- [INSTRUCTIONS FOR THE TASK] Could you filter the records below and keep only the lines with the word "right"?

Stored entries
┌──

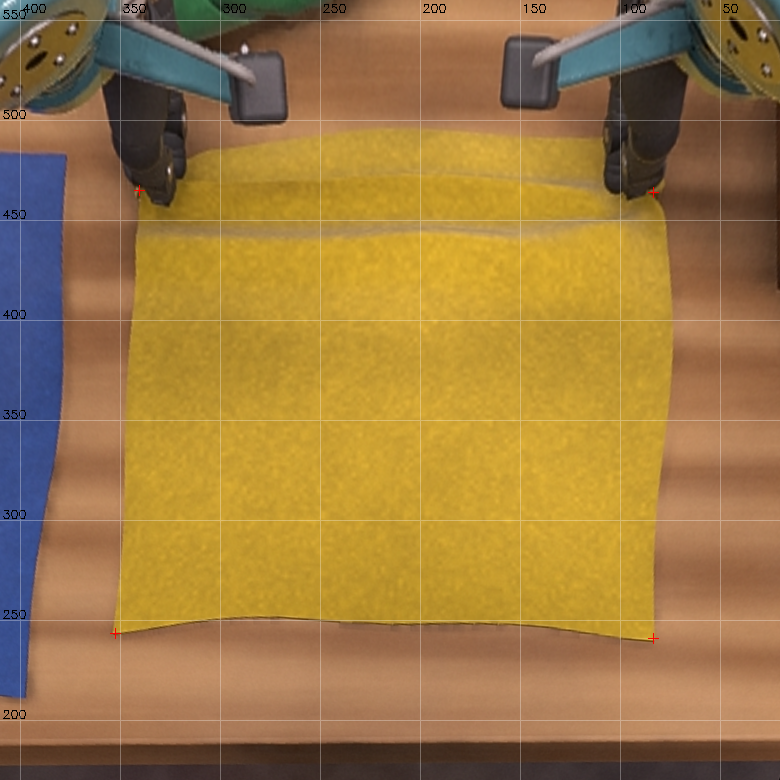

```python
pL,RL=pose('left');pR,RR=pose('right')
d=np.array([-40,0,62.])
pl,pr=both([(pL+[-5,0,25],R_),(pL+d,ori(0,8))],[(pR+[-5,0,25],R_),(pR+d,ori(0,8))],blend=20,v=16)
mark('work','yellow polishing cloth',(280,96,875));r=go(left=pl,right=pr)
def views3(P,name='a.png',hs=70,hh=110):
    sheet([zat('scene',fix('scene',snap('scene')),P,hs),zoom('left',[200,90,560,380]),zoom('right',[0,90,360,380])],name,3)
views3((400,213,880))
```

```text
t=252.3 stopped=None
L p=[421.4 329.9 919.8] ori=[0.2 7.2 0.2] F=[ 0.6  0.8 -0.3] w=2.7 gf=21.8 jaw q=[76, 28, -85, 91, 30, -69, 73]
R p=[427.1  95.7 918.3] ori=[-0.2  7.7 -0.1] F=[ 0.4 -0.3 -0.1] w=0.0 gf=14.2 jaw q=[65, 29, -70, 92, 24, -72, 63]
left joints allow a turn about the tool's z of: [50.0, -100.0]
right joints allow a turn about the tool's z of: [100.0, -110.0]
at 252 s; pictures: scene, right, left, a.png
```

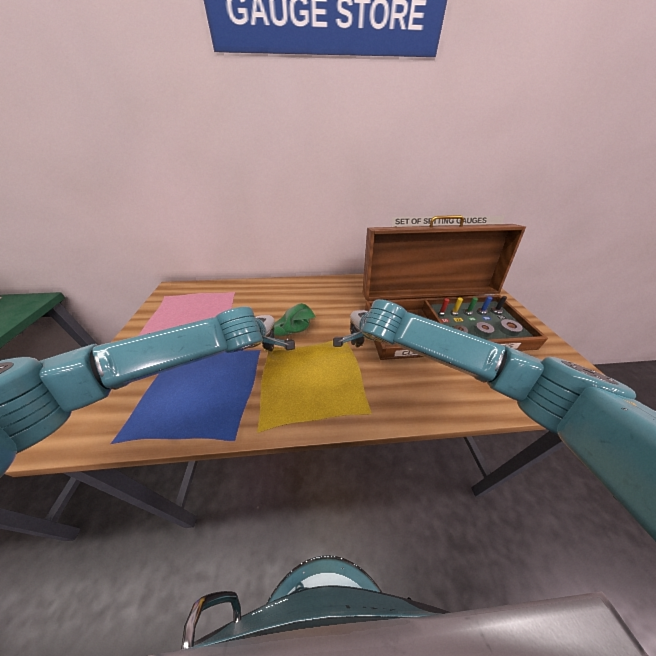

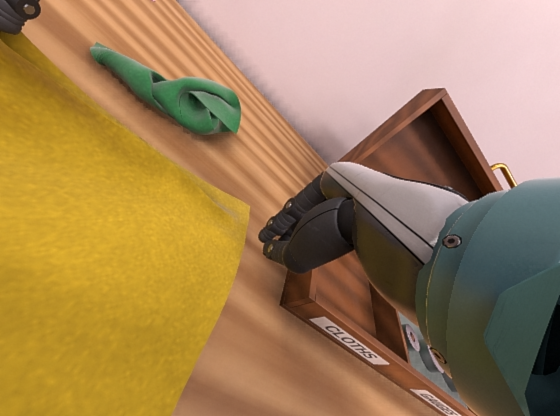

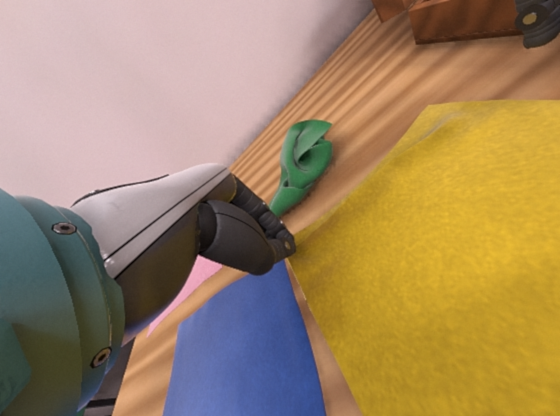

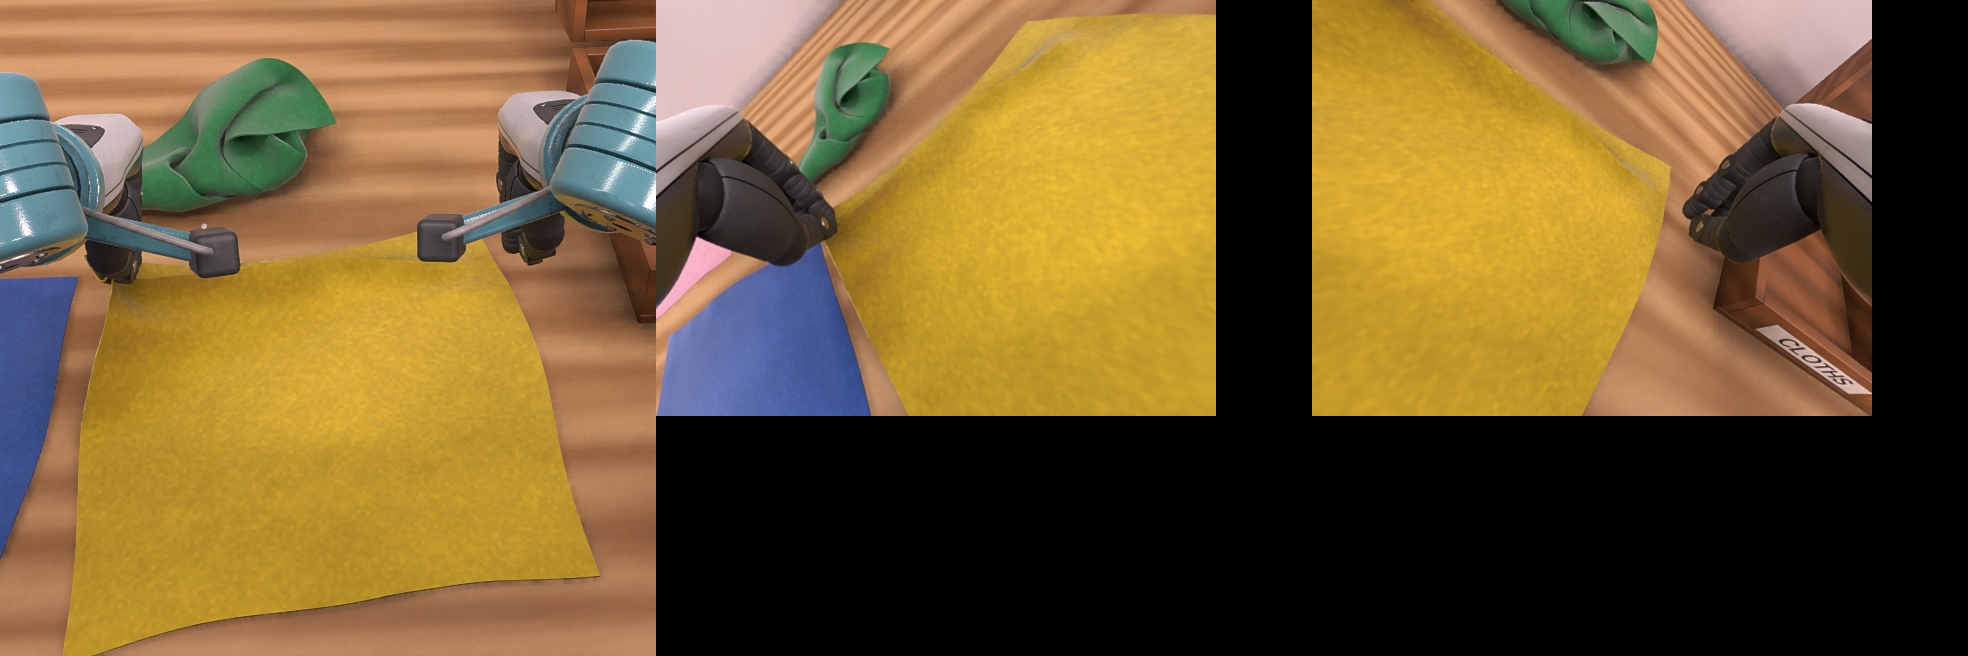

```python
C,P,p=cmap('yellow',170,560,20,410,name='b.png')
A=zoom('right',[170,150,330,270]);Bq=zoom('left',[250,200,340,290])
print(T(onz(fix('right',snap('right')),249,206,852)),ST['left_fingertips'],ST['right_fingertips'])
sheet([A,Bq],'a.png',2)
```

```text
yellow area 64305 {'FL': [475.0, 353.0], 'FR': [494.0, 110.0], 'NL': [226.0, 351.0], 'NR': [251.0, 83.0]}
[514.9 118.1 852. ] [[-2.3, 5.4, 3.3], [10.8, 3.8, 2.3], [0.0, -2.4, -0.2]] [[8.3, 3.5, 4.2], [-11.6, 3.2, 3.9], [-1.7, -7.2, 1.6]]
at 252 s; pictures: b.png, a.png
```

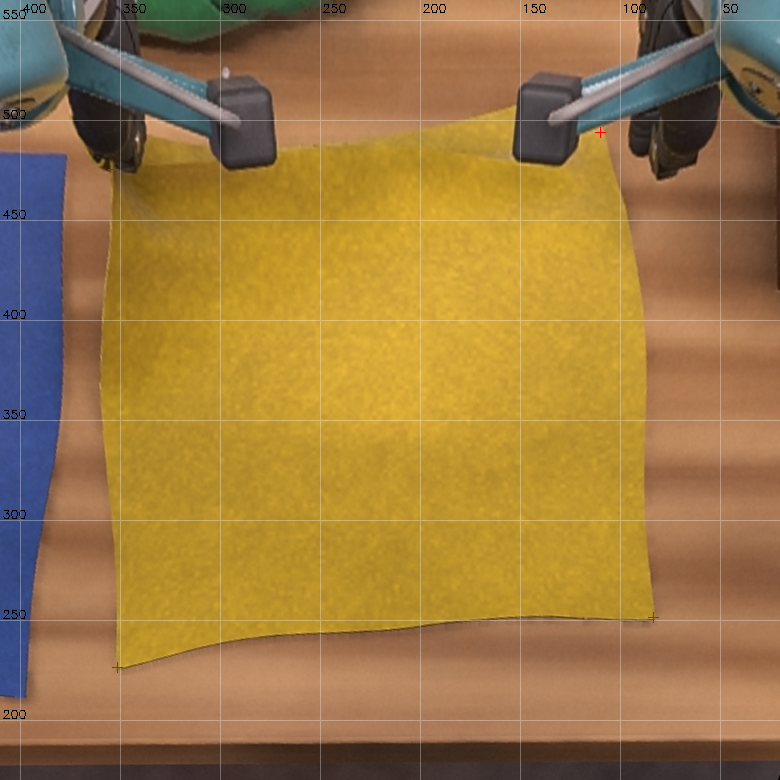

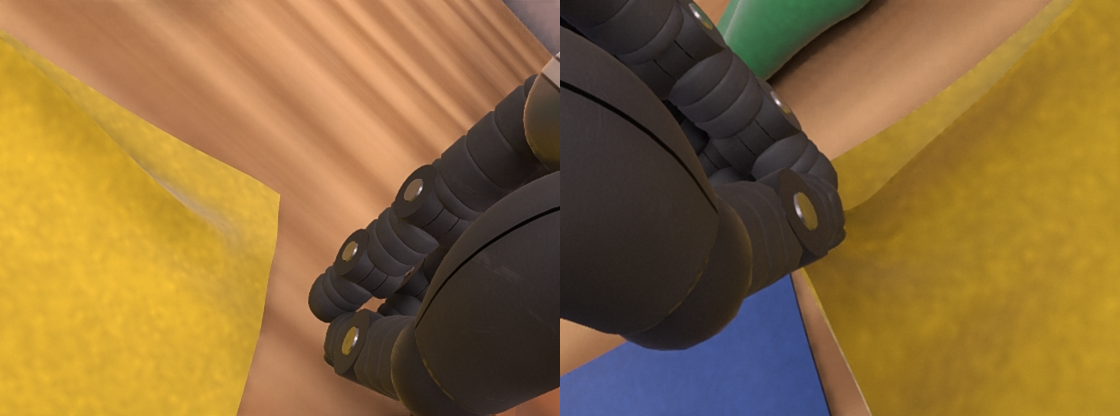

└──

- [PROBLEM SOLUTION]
pL,RL=pose('left');pR,RR=pose('right')
mark('work','yellow polishing cloth',(280,96,875));r=go(left=pl,right=pr)
    sheet([zat('scene',fix('scene',snap('scene')),P,hs),zoom('left',[200,90,560,380]),zoom('right',[0,90,360,380])],name,3)
right joints allow a turn about the tool's z of: [100.0, -110.0]
at 252 s; pictures: scene, right, left, a.png
A=zoom('right',[170,150,330,270]);Bq=zoom('left',[250,200,340,290])
print(T(onz(fix('right',snap('right')),249,206,852)),ST['left_fingertips'],ST['right_fingertips'])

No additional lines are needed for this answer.